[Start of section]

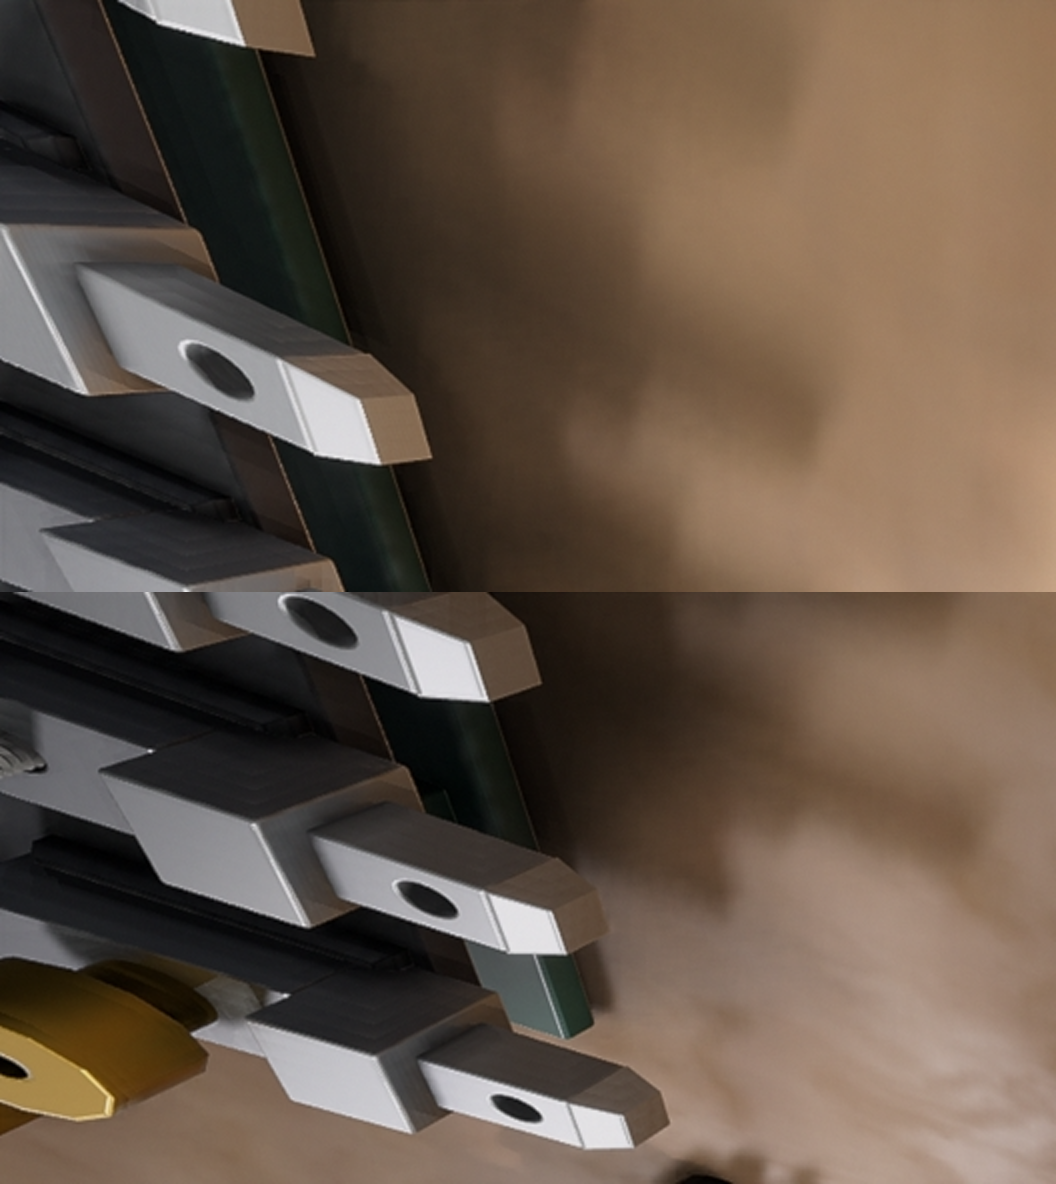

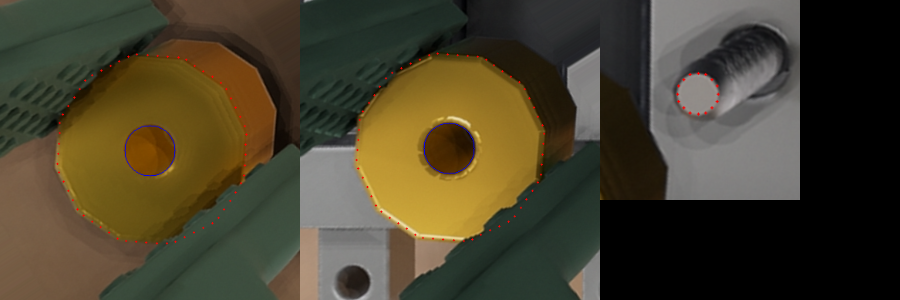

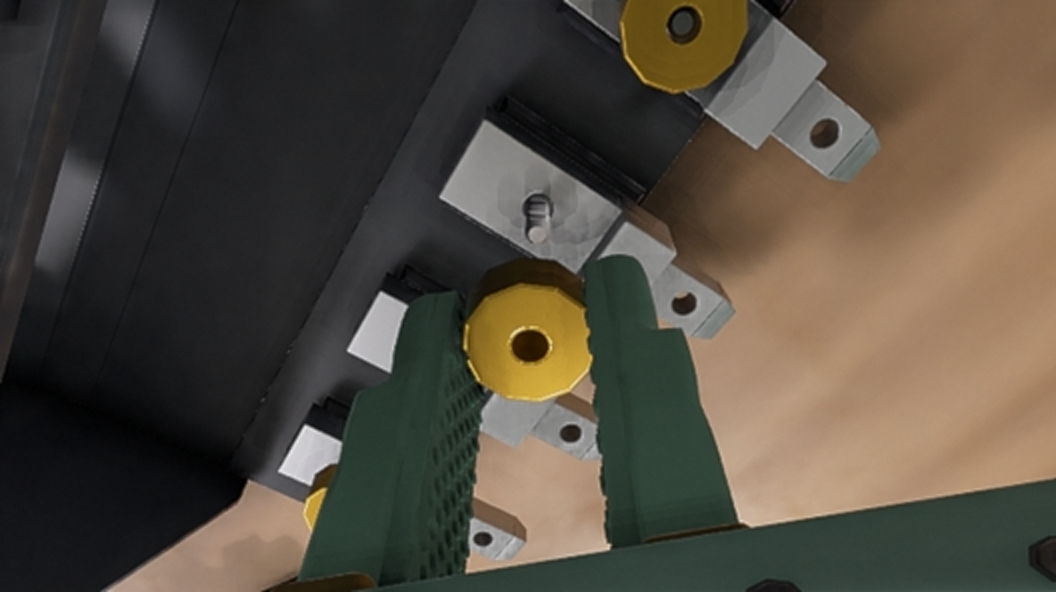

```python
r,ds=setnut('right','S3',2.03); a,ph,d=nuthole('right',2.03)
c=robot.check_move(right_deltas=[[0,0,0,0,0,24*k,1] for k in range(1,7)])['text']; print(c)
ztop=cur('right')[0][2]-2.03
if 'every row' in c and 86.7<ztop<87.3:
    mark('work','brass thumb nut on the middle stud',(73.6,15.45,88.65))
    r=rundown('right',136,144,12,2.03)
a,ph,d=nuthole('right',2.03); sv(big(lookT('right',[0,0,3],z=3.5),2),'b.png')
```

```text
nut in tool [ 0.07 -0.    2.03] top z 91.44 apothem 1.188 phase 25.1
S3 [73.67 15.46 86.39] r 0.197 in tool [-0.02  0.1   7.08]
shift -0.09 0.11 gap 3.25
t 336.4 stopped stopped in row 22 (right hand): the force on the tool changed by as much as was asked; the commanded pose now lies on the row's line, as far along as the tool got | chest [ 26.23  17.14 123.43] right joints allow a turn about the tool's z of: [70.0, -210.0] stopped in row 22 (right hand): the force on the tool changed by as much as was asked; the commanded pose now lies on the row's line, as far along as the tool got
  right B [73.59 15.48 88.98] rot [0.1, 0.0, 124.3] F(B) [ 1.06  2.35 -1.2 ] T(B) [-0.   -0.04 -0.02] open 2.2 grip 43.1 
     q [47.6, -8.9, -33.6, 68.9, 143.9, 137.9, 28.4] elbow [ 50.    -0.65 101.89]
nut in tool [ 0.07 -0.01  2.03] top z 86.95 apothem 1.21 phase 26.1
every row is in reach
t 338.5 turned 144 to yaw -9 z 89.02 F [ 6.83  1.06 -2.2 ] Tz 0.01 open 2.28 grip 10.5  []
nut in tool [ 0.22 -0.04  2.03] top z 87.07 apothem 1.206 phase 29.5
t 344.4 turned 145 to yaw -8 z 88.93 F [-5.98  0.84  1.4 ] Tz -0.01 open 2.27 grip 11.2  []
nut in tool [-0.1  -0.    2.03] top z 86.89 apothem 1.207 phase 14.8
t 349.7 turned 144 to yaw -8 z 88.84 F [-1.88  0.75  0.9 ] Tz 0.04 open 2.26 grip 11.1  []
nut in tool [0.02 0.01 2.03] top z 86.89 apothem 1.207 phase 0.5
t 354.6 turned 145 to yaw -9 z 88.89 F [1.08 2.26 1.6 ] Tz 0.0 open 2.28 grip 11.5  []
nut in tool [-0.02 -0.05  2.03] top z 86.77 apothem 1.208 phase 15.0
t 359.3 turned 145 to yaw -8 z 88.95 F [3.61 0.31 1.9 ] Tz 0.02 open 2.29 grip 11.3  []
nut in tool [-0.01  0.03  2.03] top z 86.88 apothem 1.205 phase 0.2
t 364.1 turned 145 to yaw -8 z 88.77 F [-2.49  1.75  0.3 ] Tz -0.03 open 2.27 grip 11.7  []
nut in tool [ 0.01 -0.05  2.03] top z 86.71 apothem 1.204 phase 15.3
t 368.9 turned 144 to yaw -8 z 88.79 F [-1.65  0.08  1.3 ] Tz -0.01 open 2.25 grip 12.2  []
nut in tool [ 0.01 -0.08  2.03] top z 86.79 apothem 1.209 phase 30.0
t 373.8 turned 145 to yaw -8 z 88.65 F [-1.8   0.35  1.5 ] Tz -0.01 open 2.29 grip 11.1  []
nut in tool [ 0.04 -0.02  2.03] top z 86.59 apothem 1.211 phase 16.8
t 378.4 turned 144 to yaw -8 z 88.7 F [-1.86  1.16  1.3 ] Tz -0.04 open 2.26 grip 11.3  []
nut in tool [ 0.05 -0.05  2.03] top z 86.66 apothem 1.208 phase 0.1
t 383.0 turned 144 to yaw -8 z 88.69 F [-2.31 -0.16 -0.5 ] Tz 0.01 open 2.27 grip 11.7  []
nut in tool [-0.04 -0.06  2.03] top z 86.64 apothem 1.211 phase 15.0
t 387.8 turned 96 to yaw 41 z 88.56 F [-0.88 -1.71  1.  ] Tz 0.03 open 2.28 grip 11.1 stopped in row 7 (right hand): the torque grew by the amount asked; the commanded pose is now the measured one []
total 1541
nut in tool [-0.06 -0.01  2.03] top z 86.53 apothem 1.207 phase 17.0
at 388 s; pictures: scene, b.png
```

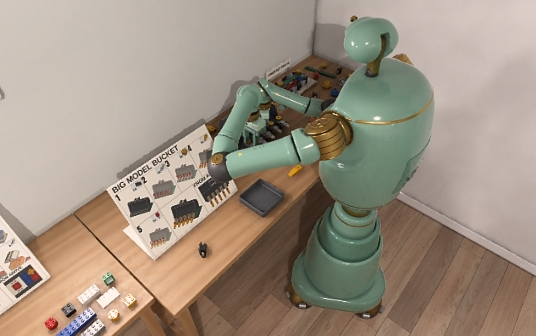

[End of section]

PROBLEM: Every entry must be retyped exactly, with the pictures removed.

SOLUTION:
```python
r,ds=setnut('right','S3',2.03); a,ph,d=nuthole('right',2.03)
c=robot.check_move(right_deltas=[[0,0,0,0,0,24*k,1] for k in range(1,7)])['text']; print(c)
ztop=cur('right')[0][2]-2.03
if 'every row' in c and 86.7<ztop<87.3:
    mark('work','brass thumb nut on the middle stud',(73.6,15.45,88.65))
    r=rundown('right',136,144,12,2.03)
a,ph,d=nuthole('right',2.03); sv(big(lookT('right',[0,0,3],z=3.5),2),'b.png')
```

```text
nut in tool [ 0.07 -0.    2.03] top z 91.44 apothem 1.188 phase 25.1
S3 [73.67 15.46 86.39] r 0.197 in tool [-0.02  0.1   7.08]
shift -0.09 0.11 gap 3.25
t 336.4 stopped stopped in row 22 (right hand): the force on the tool changed by as much as was asked; the commanded pose now lies on the row's line, as far along as the tool got | chest [ 26.23  17.14 123.43] right joints allow a turn about the tool's z of: [70.0, -210.0] stopped in row 22 (right hand): the force on the tool changed by as much as was asked; the commanded pose now lies on the row's line, as far along as the tool got
  right B [73.59 15.48 88.98] rot [0.1, 0.0, 124.3] F(B) [ 1.06  2.35 -1.2 ] T(B) [-0.   -0.04 -0.02] open 2.2 grip 43.1 
     q [47.6, -8.9, -33.6, 68.9, 143.9, 137.9, 28.4] elbow [ 50.    -0.65 101.89]
nut in tool [ 0.07 -0.01  2.03] top z 86.95 apothem 1.21 phase 26.1
every row is in reach
t 338.5 turned 144 to yaw -9 z 89.02 F [ 6.83  1.06 -2.2 ] Tz 0.01 open 2.28 grip 10.5  []
nut in tool [ 0.22 -0.04  2.03] top z 87.07 apothem 1.206 phase 29.5
t 344.4 turned 145 to yaw -8 z 88.93 F [-5.98  0.84  1.4 ] Tz -0.01 open 2.27 grip 11.2  []
nut in tool [-0.1  -0.    2.03] top z 86.89 apothem 1.207 phase 14.8
t 349.7 turned 144 to yaw -8 z 88.84 F [-1.88  0.75  0.9 ] Tz 0.04 open 2.26 grip 11.1  []
nut in tool [0.02 0.01 2.03] top z 86.89 apothem 1.207 phase 0.5
t 354.6 turned 145 to yaw -9 z 88.89 F [1.08 2.26 1.6 ] Tz 0.0 open 2.28 grip 11.5  []
nut in tool [-0.02 -0.05  2.03] top z 86.77 apothem 1.208 phase 15.0
t 359.3 turned 145 to yaw -8 z 88.95 F [3.61 0.31 1.9 ] Tz 0.02 open 2.29 grip 11.3  []
nut in tool [-0.01  0.03  2.03] top z 86.88 apothem 1.205 phase 0.2
t 364.1 turned 145 to yaw -8 z 88.77 F [-2.49  1.75  0.3 ] Tz -0.03 open 2.27 grip 11.7  []
nut in tool [ 0.01 -0.05  2.03] top z 86.71 apothem 1.204 phase 15.3
t 368.9 turned 144 to yaw -8 z 88.79 F [-1.65  0.08  1.3 ] Tz -0.01 open 2.25 grip 12.2  []
nut in tool [ 0.01 -0.08  2.03] top z 86.79 apothem 1.209 phase 30.0
t 373.8 turned 145 to yaw -8 z 88.65 F [-1.8   0.35  1.5 ] Tz -0.01 open 2.29 grip 11.1  []
nut in tool [ 0.04 -0.02  2.03] top z 86.59 apothem 1.211 phase 16.8
t 378.4 turned 144 to yaw -8 z 88.7 F [-1.86  1.16  1.3 ] Tz -0.04 open 2.26 grip 11.3  []
nut in tool [ 0.05 -0.05  2.03] top z 86.66 apothem 1.208 phase 0.1
t 383.0 turned 144 to yaw -8 z 88.69 F [-2.31 -0.16 -0.5 ] Tz 0.01 open 2.27 grip 11.7  []
nut in tool [-0.04 -0.06  2.03] top z 86.64 apothem 1.211 phase 15.0
t 387.8 turned 96 to yaw 41 z 88.56 F [-0.88 -1.71  1.  ] Tz 0.03 open 2.28 grip 11.1 stopped in row 7 (right hand): the torque grew by the amount asked; the commanded pose is now the measured one []
total 1541
nut in tool [-0.06 -0.01  2.03] top z 86.53 apothem 1.207 phase 17.0
at 388 s; pictures: scene, b.png
```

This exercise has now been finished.